Pour inverser cette attitude, dit Briand, il est important non seulement de diffuser les bonnes informations, mais également de trouver le bon canal.

«Les informations doivent être adaptées à chaque public et acheminées par des sources fiables qui varient d'un pays à l'autre; si les habitants d'un pays font confiance à certains experts, ces experts sont ceux qui devraient en parler », a-t-elle déclaré.

Réduire le fossé entre la science et la politique est également une étape clé pour lutter contre la propagation de l '«infomédic». Les connaissances scientifiques doivent être traduites en informations utiles pour alimenter les processus décisionnels.

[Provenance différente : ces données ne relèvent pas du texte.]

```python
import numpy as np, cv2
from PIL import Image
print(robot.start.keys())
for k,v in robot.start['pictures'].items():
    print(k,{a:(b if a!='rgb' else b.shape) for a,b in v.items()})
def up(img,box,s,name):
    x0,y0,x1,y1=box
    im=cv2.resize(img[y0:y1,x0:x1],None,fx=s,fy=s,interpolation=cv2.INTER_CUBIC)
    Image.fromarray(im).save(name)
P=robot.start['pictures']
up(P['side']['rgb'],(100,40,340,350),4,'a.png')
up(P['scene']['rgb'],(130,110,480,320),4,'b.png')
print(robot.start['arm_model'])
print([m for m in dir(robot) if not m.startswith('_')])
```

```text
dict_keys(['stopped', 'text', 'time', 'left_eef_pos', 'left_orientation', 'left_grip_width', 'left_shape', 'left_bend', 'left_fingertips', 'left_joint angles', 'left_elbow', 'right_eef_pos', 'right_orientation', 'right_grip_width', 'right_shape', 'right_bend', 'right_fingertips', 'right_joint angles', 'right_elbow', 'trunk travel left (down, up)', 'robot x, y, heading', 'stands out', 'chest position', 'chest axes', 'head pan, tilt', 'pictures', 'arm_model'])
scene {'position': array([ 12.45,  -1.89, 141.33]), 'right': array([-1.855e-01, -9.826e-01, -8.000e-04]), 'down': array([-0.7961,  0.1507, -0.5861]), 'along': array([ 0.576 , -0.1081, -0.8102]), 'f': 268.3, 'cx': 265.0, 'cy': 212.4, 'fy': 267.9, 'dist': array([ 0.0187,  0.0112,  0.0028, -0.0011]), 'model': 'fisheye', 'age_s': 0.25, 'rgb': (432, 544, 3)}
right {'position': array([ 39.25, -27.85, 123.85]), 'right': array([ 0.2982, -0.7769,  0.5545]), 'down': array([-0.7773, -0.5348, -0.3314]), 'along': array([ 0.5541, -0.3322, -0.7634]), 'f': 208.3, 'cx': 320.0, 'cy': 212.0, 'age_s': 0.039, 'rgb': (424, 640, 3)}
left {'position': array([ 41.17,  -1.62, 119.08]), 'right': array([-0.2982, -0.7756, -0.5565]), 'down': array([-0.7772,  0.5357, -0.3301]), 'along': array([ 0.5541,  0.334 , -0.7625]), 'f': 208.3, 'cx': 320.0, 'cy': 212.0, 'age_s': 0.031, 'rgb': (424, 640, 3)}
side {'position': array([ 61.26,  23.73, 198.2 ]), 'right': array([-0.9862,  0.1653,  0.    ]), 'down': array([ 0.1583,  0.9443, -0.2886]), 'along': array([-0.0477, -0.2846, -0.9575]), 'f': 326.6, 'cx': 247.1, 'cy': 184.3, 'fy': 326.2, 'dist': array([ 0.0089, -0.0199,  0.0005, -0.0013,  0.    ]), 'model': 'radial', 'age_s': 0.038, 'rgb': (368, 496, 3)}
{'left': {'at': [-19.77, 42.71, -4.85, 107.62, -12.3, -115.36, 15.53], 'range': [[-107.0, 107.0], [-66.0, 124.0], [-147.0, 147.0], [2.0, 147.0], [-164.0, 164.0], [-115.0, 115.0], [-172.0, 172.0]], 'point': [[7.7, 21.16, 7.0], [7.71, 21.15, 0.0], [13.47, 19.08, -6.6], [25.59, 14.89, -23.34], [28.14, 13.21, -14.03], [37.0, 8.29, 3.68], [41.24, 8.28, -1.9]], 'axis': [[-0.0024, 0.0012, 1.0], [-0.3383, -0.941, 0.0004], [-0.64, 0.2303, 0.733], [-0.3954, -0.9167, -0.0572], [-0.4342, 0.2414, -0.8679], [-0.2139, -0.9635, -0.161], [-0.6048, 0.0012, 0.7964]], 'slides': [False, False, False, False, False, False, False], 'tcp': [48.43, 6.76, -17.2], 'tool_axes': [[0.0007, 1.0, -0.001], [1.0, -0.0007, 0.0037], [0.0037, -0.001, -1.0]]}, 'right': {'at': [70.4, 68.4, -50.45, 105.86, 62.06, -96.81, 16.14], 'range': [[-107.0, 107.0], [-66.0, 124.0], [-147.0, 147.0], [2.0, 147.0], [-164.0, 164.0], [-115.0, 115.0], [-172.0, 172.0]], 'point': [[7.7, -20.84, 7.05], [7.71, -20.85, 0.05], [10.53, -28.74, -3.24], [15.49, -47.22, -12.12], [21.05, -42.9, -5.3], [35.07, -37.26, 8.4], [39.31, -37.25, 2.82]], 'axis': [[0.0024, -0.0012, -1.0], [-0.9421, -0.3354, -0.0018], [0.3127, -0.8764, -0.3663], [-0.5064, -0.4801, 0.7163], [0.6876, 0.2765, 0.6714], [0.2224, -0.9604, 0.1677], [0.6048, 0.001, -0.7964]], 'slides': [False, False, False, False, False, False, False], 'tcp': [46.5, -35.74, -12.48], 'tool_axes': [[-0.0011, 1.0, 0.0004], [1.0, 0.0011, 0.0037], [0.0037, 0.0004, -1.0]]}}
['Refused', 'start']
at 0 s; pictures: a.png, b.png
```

«Les êtres humains sont soumis à de nombreux préjugés et influences intrinsèques et extrinsèques (…) nous devons donc reconnaître cela comme une réalité lorsque nous essayons de transmettre des informations», a déclaré Altieri. «Le défi est de faciliter l'accès aux preuves scientifiques pour rendre ces données compréhensibles à gérer pour la population.»

La désinformation se propage là où il y a un vide, les experts de la santé ont donc dû agir rapidement pour remplir cet espace. L'OMS a mis en place des collaborations avec des plateformes de médias sociaux telles que Facebook et Twitter, et a développé une nouvelle approche.

«Nous plaçons la science avant la gestion de« l'infodémie »et nous essayons de mieux comprendre non seulement le phénomène – qui le propage, comment et quand – mais aussi ce que nous faisons pour éviter sa propagation car l'intervention peut faire une différence », a déclaré Briand.

Mais ce n'est pas assez. L’un des éléments fondamentaux de la tentative de tout gouvernement de freiner la propagation doit incomber aux citoyens eux-mêmes. «Les autorités doivent fournir des espaces où les personnes et les communautés peuvent exprimer leurs préoccupations, puis elles doivent fournir des informations dans le bon format, puis les responsabiliser car elles peuvent également trouver des solutions», a-t-elle ajouté.